Schlachthof-Skandal: Hinsehen und handeln!

Blick nach Europa
Verfasst durch Andreas Rieger

Der Skandal in deutschen Fleischfabriken ist ungeheuerlich. Es kommen Zustände ans Tageslicht, welche die Gewerkschaften seit Jahren vergebens anprangern. Da geht es nicht um einzelne Verfehlungen, sondern um ein ausgefeiltes Geschäftsmodell der Brutalo-Ausbeutung. Unternehmer führen Arbeiten nicht mit eigenen Mitarbeitenden aus, sondern geben sie im Werkvertrag einem Subunternehmer weiter. Wohlwissend, dass dieser nur eine Strohmannfirma ist und den Vertrag an weitere  Subunternehmen weitergeben wird.

Wer sind die Menschen, die am Schluss die Arbeit wirklich ausführen? Unter welchen Bedingungen? Niemand weiss es, und niemand kümmert’s, Hauptsache, die Arbeit ist billig, dank 60-Stunden-Wochen zum Lohn von «normalen» 38 Stunden,  Unterkünften wie Internierungslager usw.

Kaputtgespart.
All dies geschieht nicht in einer entfernten Mafiaregion, sondern im ordentlichen Deutschland. Und all das ist EUrechtlich abgesegnet von der transnationalen Dienstleistungsfreiheit. Sie macht Ketten-Werkverträge möglich, endlose Temporär arbeit und Entsendung sowie falsche Selbständigkeit. Alles «erfunden» zur Umgehung der sozialen Rechte derArbeitenden. Ein krankes System.

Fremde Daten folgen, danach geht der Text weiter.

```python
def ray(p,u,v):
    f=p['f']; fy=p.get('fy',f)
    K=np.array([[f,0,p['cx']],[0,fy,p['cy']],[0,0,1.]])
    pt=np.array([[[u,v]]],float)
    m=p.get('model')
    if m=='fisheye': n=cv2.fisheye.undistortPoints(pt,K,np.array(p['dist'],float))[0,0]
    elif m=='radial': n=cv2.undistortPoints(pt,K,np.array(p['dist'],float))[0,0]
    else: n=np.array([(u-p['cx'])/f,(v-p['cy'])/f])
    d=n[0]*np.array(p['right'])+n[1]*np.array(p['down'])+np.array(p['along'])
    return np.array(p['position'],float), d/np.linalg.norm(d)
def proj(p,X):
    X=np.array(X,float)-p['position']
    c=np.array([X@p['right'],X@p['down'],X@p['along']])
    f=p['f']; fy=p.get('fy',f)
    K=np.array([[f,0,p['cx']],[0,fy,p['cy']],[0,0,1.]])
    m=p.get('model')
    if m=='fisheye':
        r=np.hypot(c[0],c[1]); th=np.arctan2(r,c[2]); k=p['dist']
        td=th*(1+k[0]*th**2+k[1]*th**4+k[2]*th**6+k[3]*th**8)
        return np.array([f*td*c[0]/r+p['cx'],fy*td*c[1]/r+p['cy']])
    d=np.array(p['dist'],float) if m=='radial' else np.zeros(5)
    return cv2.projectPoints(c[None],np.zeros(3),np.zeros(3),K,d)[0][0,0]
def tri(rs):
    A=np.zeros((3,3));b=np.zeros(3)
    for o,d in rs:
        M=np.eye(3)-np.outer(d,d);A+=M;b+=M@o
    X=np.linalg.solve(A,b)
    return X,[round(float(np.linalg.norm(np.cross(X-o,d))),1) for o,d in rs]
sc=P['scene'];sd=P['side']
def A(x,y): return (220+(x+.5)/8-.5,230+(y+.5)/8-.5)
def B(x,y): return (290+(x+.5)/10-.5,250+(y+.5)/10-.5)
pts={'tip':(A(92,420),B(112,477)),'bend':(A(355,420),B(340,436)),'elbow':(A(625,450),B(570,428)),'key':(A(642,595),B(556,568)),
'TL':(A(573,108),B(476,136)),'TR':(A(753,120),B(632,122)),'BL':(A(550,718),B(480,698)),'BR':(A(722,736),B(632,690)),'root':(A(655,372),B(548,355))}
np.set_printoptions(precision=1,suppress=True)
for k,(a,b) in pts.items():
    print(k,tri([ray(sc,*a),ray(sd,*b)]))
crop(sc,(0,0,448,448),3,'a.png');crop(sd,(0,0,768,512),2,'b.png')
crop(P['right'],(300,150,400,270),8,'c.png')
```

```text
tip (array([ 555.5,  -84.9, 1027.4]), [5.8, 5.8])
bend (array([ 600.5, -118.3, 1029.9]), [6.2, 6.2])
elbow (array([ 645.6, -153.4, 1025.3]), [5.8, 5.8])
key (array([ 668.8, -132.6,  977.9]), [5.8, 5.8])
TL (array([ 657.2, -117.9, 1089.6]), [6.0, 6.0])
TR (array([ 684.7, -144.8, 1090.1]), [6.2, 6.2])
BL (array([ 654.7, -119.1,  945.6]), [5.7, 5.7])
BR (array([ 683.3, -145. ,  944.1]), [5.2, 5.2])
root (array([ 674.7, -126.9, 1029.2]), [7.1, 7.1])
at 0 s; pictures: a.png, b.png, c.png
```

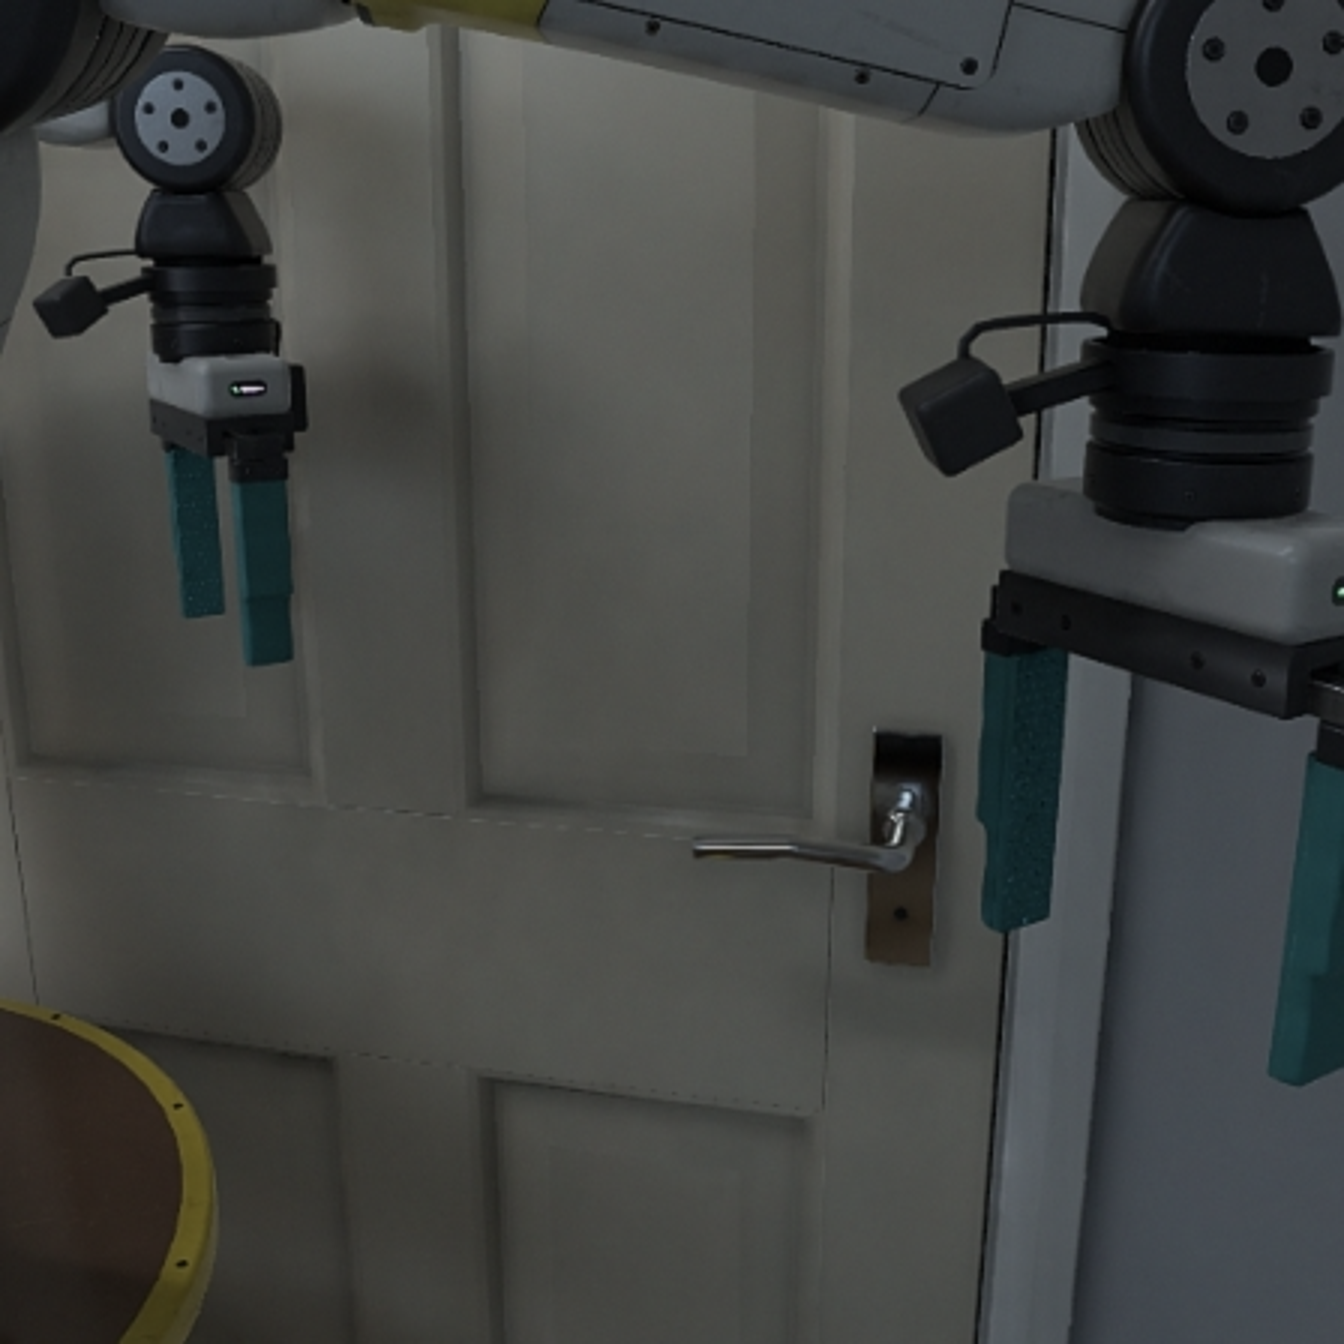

Selbstverständlich werden Schlachthöfe wie auch Baustellen in Deutschland kontrolliert. Aber plötzlich stellen Politiker fest, dass die Arbeitsmarktkontrollen kaputtgespart wurden. Es herrscht ein Vollzugsnotstand. Jetzt erwacht plötzlich auch die Regierung.  Arbeitsminister Hubertus Heil sieht ein «System der organisierten Verantwortungslosigkeit» und will ein Verbot von Werkverträgen im Kernbereich der Fleischindustrie einführen. Aber warum nur da? Das kranke System existiert auch auf  dem Bau, in der Logistik und weiteren Branchen. Jörg Märle, regionaler Geschäftsführer des Deutschen Gewerkschaftsbunds (DGB), fordert drum: «Das geplante Verbot muss für alle Branchen gelten.» Der Staat müsse endlich genügend kontrollieren und Strafen aussprechen. Hinsehen und handeln!

Rahmenabkommen.
Vor dem Hintergrund des deutschen Fleischskandals besehen, sind die Forderungen von süddeutschen Politikern an die Schweiz geradezu absurd. Sie verlangen nämlich, wir müssten uns in Sachen Entsendung von Arbeitnehmenden dem EU-Standard anpassen. Unsere Kontrollen und Sanktionen lockern. Es ist zentrales Thema bei den Verhandlungen über das institutionelle Rahmenabkommen. Da können wir nur sagen: Organisierte Verantwortungslosigkeit auch in der Schweiz? Nein danke!